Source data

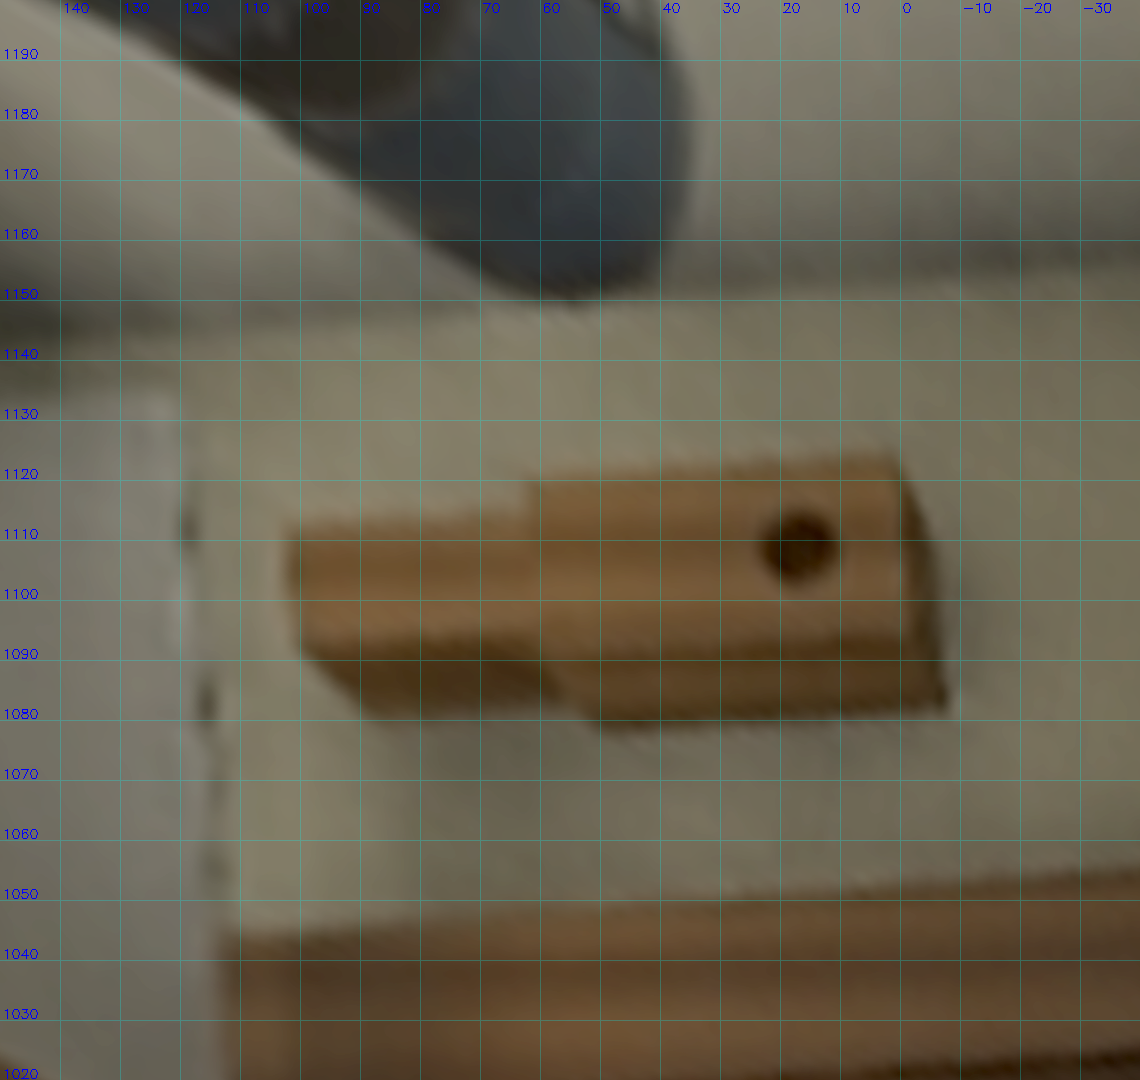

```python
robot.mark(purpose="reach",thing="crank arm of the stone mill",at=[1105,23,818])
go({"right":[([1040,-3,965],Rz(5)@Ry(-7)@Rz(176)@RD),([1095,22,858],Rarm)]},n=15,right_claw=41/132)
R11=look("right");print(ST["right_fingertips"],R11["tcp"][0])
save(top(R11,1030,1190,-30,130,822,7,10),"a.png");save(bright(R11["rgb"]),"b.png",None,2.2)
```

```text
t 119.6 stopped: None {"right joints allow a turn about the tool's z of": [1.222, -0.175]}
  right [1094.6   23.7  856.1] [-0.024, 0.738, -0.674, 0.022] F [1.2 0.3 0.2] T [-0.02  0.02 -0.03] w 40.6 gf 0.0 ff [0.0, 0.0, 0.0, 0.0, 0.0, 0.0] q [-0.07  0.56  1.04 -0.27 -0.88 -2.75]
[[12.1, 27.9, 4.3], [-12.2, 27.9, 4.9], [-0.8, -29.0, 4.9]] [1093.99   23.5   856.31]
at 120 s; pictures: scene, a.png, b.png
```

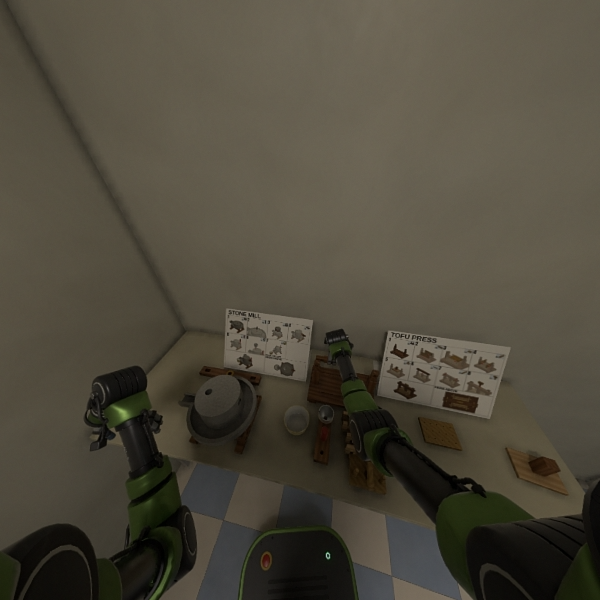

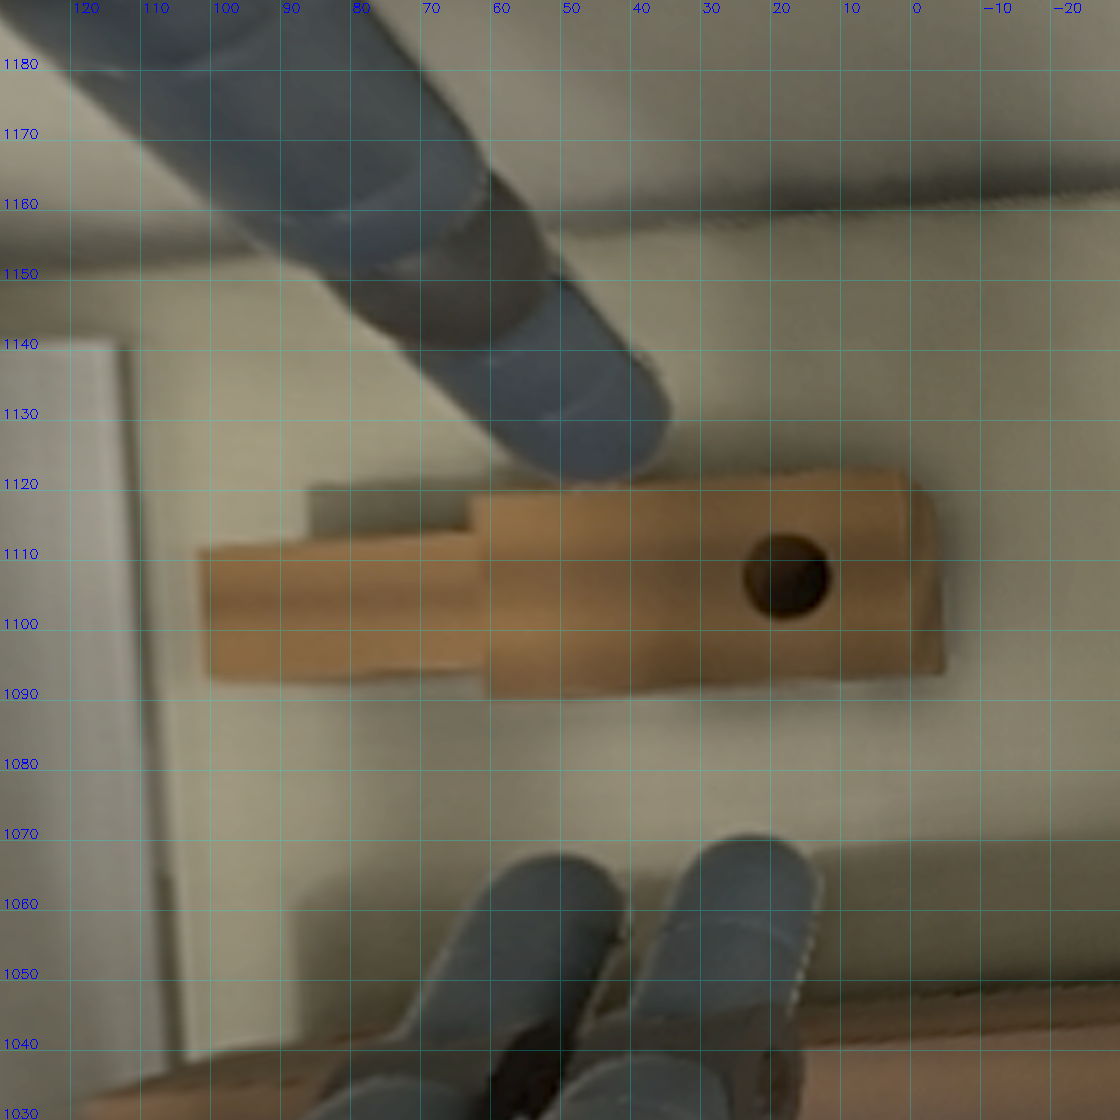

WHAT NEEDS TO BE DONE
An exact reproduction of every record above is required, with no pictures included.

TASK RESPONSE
```python
robot.mark(purpose="reach",thing="crank arm of the stone mill",at=[1105,23,818])
go({"right":[([1040,-3,965],Rz(5)@Ry(-7)@Rz(176)@RD),([1095,22,858],Rarm)]},n=15,right_claw=41/132)
R11=look("right");print(ST["right_fingertips"],R11["tcp"][0])
save(top(R11,1030,1190,-30,130,822,7,10),"a.png");save(bright(R11["rgb"]),"b.png",None,2.2)
```

```text
t 119.6 stopped: None {"right joints allow a turn about the tool's z of": [1.222, -0.175]}
  right [1094.6   23.7  856.1] [-0.024, 0.738, -0.674, 0.022] F [1.2 0.3 0.2] T [-0.02  0.02 -0.03] w 40.6 gf 0.0 ff [0.0, 0.0, 0.0, 0.0, 0.0, 0.0] q [-0.07  0.56  1.04 -0.27 -0.88 -2.75]
[[12.1, 27.9, 4.3], [-12.2, 27.9, 4.9], [-0.8, -29.0, 4.9]] [1093.99   23.5   856.31]
at 120 s; pictures: scene, a.png, b.png
```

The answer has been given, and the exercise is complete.